As a long-time reader of economist.com, I took great
interest in, and in fact commented upon, the most recent Johnson post at the
Prospero blog. The subject was brevity. The same brevity found in Cornell
University professor William Strunk, Jr.’s usage textbook, Elements of Style, which
he had written himself. Strunk’s “little book,” as he referred to it, would later be revised by E.B. White, a former student.
As I know, the reason I took interest in Johnson’s post,
Briefly, is this blog’s post, The Case for Brevity, written exactly one year (less one day) ago. Johnson explained that he had begun a new editing job and caged
his post as a lesson suggestion in copy-editing to teachers of rookie writers.
Which further reminded me that I had re-admitted to the
College of Arts and Sciences at University of North Florida to finish my communications
degree shortly before “Subject – Verb – Object” was my reply to Strunk’s
59-word essay that would change the nature of E.B. White’s world (see "The Case for Brevity" for full context).
At any rate, “Briefly” is a 639-word essay, which I’ll cut
to 345 words (apologies to George Orwell) as an exercise in creating blog content:
EVERYONE knows
tweeting is ruining kids’ writing.
Or is it?

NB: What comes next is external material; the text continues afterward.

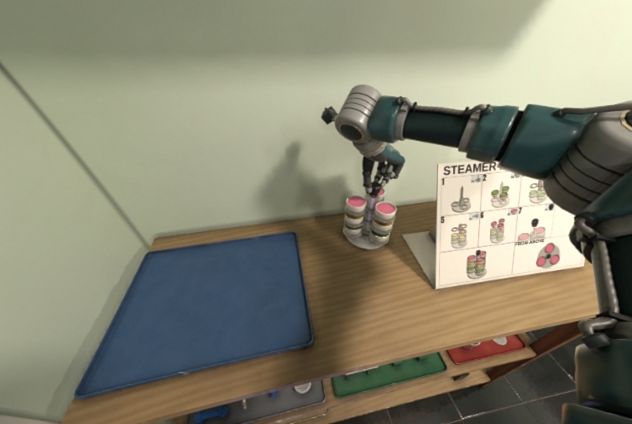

Structuring
sentences into 140 characters might be teaching young writers one of the most
cherished virtues among those who deal professionally with writing: brevity.

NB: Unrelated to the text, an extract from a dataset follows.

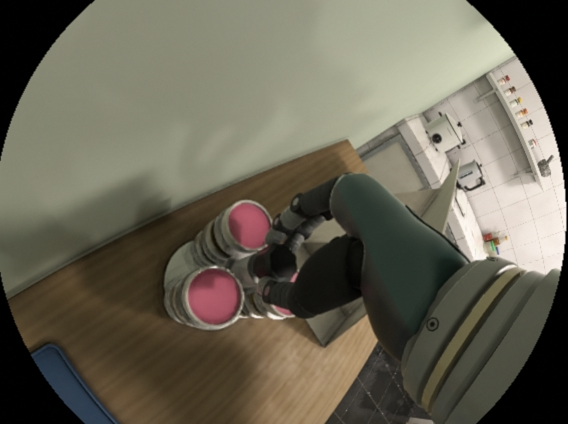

Johnson has just changed jobs, from reporting to editing. Before, copy went from
my hands to another's, and it was their job to query, reshape and trim
it—difficult work that inevitably made it better. Now I am on the other end of
the exchange, and much of my first week was spent merely making pieces shorter.
Editing for print
means not only making sure a piece is interesting and accurate, but also
meeting a space-limit tightly defined by the size of a page. Online, when an
editor asks for 650 words and a writer sends 1,100, the result is a groan. When this happens in print with a deadline
looming, the result is panic. The piece simply must fit.
Why do people write
more than they should, when most people find writing difficult? This may be
because during their education, young writers are given a kind of assignment
that may do lasting harm: they are told to write papers to minimum lengths.
Why do more teachers
not, instead, give students an appreciation for brevity? William Strunk, one of
the authors of the American usage guide “Elements of Style”, was said by his
student (and later editor) E.B. White to grip the lectern in his writing class
and say “Omit needless words! Omit needless words! Omit needless words!”
A rule should not, of
course, become a compulsion. Strunk did not need to say “Omit needless words!”

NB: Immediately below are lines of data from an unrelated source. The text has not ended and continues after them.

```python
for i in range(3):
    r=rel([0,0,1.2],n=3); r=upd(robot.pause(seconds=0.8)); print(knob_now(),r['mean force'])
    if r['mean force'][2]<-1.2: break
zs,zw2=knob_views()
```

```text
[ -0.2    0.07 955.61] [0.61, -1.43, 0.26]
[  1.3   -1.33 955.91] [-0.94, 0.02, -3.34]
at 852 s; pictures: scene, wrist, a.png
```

three times, but it is more memorable that way. Anyone snipping every needless
word from our style guide would turn its attempts at gentle humour into
relentless hectoring.
As for teachers, try
the following trick: assign students a paper of ten pages, and then tell them
the real assignment is to trim it back to five in class, with the clock
ticking. Then send the student who completes the assignment fastest to our
internships page.
As for UNF, I’ll be extremely annoyed in two weeks if I can’t
get into my last class because I’m wait-listed.